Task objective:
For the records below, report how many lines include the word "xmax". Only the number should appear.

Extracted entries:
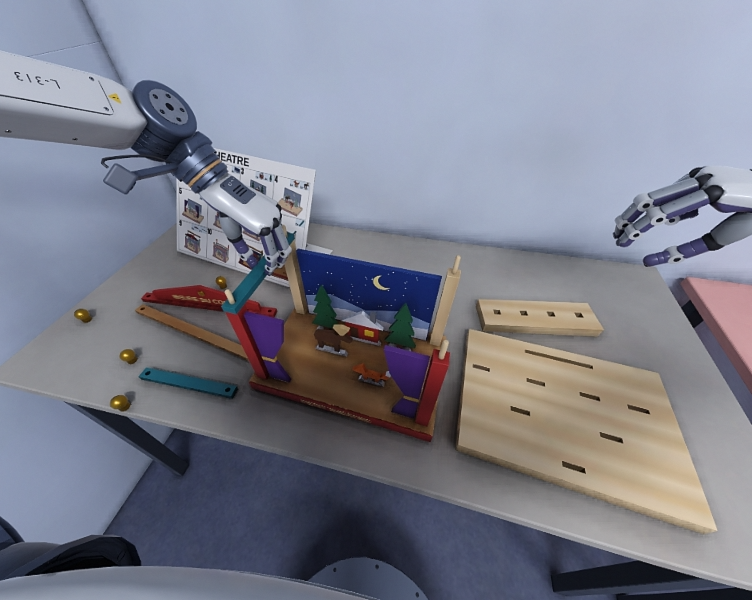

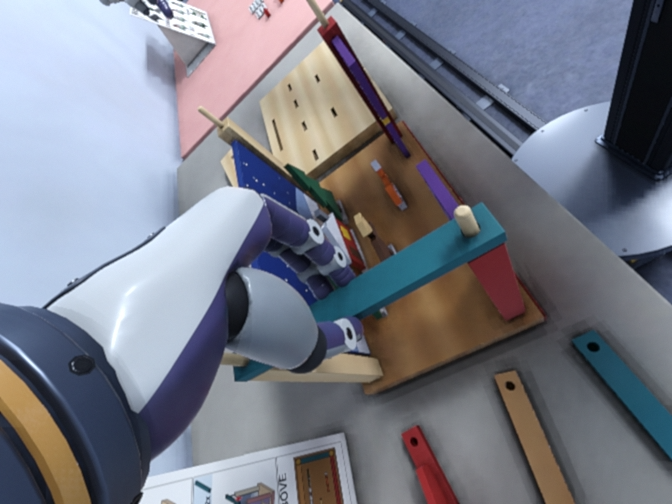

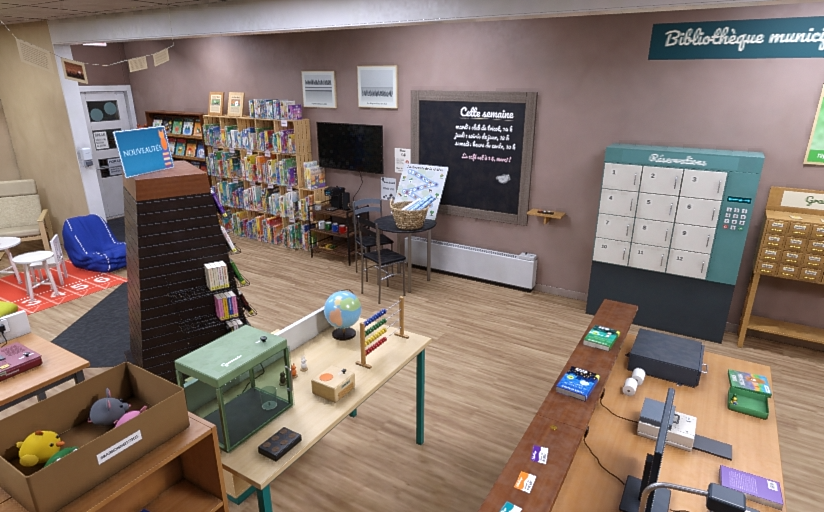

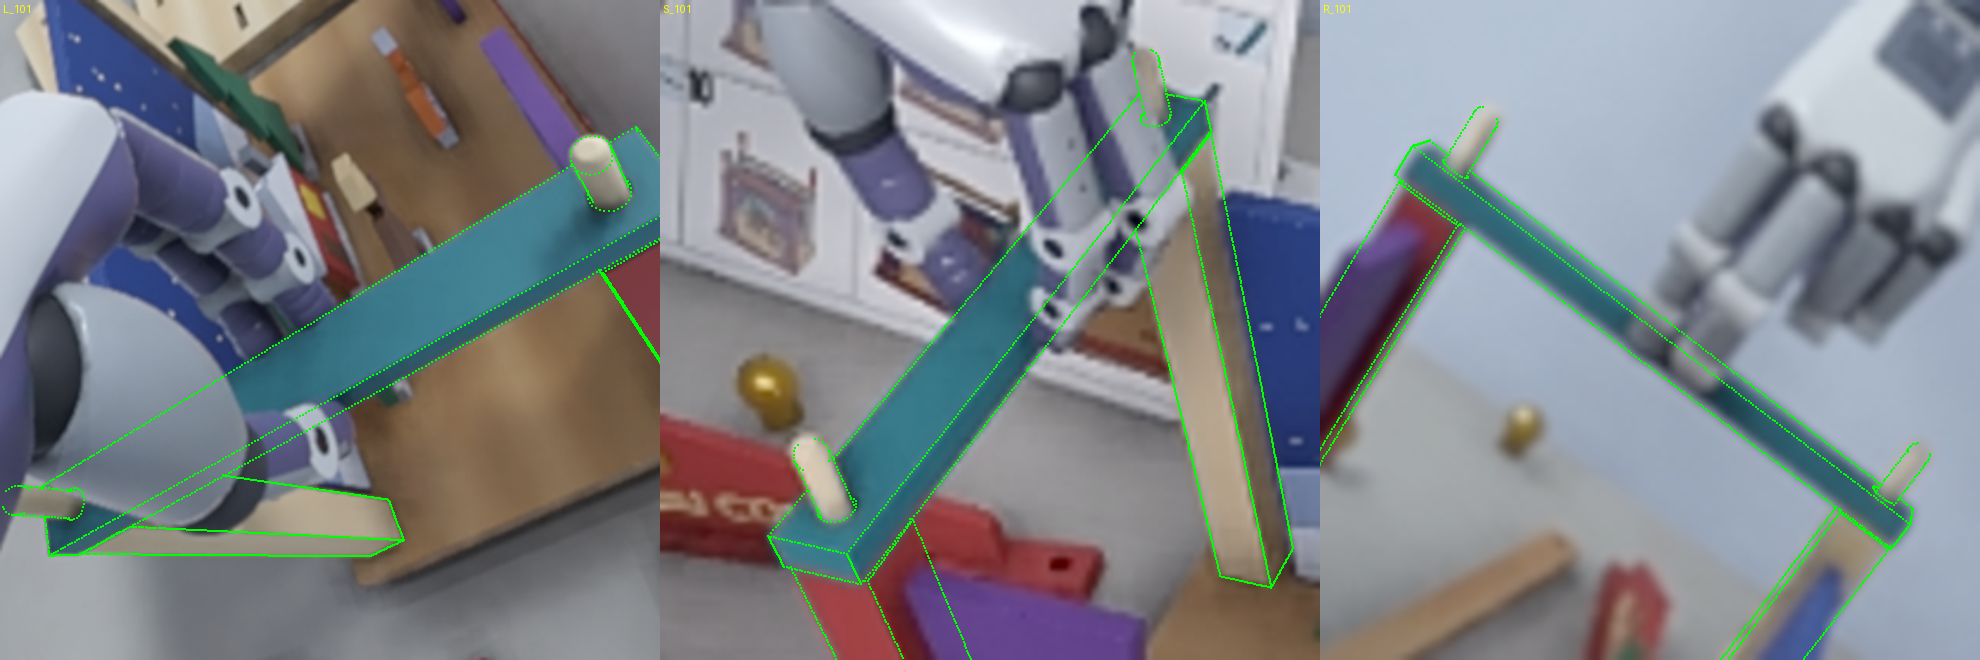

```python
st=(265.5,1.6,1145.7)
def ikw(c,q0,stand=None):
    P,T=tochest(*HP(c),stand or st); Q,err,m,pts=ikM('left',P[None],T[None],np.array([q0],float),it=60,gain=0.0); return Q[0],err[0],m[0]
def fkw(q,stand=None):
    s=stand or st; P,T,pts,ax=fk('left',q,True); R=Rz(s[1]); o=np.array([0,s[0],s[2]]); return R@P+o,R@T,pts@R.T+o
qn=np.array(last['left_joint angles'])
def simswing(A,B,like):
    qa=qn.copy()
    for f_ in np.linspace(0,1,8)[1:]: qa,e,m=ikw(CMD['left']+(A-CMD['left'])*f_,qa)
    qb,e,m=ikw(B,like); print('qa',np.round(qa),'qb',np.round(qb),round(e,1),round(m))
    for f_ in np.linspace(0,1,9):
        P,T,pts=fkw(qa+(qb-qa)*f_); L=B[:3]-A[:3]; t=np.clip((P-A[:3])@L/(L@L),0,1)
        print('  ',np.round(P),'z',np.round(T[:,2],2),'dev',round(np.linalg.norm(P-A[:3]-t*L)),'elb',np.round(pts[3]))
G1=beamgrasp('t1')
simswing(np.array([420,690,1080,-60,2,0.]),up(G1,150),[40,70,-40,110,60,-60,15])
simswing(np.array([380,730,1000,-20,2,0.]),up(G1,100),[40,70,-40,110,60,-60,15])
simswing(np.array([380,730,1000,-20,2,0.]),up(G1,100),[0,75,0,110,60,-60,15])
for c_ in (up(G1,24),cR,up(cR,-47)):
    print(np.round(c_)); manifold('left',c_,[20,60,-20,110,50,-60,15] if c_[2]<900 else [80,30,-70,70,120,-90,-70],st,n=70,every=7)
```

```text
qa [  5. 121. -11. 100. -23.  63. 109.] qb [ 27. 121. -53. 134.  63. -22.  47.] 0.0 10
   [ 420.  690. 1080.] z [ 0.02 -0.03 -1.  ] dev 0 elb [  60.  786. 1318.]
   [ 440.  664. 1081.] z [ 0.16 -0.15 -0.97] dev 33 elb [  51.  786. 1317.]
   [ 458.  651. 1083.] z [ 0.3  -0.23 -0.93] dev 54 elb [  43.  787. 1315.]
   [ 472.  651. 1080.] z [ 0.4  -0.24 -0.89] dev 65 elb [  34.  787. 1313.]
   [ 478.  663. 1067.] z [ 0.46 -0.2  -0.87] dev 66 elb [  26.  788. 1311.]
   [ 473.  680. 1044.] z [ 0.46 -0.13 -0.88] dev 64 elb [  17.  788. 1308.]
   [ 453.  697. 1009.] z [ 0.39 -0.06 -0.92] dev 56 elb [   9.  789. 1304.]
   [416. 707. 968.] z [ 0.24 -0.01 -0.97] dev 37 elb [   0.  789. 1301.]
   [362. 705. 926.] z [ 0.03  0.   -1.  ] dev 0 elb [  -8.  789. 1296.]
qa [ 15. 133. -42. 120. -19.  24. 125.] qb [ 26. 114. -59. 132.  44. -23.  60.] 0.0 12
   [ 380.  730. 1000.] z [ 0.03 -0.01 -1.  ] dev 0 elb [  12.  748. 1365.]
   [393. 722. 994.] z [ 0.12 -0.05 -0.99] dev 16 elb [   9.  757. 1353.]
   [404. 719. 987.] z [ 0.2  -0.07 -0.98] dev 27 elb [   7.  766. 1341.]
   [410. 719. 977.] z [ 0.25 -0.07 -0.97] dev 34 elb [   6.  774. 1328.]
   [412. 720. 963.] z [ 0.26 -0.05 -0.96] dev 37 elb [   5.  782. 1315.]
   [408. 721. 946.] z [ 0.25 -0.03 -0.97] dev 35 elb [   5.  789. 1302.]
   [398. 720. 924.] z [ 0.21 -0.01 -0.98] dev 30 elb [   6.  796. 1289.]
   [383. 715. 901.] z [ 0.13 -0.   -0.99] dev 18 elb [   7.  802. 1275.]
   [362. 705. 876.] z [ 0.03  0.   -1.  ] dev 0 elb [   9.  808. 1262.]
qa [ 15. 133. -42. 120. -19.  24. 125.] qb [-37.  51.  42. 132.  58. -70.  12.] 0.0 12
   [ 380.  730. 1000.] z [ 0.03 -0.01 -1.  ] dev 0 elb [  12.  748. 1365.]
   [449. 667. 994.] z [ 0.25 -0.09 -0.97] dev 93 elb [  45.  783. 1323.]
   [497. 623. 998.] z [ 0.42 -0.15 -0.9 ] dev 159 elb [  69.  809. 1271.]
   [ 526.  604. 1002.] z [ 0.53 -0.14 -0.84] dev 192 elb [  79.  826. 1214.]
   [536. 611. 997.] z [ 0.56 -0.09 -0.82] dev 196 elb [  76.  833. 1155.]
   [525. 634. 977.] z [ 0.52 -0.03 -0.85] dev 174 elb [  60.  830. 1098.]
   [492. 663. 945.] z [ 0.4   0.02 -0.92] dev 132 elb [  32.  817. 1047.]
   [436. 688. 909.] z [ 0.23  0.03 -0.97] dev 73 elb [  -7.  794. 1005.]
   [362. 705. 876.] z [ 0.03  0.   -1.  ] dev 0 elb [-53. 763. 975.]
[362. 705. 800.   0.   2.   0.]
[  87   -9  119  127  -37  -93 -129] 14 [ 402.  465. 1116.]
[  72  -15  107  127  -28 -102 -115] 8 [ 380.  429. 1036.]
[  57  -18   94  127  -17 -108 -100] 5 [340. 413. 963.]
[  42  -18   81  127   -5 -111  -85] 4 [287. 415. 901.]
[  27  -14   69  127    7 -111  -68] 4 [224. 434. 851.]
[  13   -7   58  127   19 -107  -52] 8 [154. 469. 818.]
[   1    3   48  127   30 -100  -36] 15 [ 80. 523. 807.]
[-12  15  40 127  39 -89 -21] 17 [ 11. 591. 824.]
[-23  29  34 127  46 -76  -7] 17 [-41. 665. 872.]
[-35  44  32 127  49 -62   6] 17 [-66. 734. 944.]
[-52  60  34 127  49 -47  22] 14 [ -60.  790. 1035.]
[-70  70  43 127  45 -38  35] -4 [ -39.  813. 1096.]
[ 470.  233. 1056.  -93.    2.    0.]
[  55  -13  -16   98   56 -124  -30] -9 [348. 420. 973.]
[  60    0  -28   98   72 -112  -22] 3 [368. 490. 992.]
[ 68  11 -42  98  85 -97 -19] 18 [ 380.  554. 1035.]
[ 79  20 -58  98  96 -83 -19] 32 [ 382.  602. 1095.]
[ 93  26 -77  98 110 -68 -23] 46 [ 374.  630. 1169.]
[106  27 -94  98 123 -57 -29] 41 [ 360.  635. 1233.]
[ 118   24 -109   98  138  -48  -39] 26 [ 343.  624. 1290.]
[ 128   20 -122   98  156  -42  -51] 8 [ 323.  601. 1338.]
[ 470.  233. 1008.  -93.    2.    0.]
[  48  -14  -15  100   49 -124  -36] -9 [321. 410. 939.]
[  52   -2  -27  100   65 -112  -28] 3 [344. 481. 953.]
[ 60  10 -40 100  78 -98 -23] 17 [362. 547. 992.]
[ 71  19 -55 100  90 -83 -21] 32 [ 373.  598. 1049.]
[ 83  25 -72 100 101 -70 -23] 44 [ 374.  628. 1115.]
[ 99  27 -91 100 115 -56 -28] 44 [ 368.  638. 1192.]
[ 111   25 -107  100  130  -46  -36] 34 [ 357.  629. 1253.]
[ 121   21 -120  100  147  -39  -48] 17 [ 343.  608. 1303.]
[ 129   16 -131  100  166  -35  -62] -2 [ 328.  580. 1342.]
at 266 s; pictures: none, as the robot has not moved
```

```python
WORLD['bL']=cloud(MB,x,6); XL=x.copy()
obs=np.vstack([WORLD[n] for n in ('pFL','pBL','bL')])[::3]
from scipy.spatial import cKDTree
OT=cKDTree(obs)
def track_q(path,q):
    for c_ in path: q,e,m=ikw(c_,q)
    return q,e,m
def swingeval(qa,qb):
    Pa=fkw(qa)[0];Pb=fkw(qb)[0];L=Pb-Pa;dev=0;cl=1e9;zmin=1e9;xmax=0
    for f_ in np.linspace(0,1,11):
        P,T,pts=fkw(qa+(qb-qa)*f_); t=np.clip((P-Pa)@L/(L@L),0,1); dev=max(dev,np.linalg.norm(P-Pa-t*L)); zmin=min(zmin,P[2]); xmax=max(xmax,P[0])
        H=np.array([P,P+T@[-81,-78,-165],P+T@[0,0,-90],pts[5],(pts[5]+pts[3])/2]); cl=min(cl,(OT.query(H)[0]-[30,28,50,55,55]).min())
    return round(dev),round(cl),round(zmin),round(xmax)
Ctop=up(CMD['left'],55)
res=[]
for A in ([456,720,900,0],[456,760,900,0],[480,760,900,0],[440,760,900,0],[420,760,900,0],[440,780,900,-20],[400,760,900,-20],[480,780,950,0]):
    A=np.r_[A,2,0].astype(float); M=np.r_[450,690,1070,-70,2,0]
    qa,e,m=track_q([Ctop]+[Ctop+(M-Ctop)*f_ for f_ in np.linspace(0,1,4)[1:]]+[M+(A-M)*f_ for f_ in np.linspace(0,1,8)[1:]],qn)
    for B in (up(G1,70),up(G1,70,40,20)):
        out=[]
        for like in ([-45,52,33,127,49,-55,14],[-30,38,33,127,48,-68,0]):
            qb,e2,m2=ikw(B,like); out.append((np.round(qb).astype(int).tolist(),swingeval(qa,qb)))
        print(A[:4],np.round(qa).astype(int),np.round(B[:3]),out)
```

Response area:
3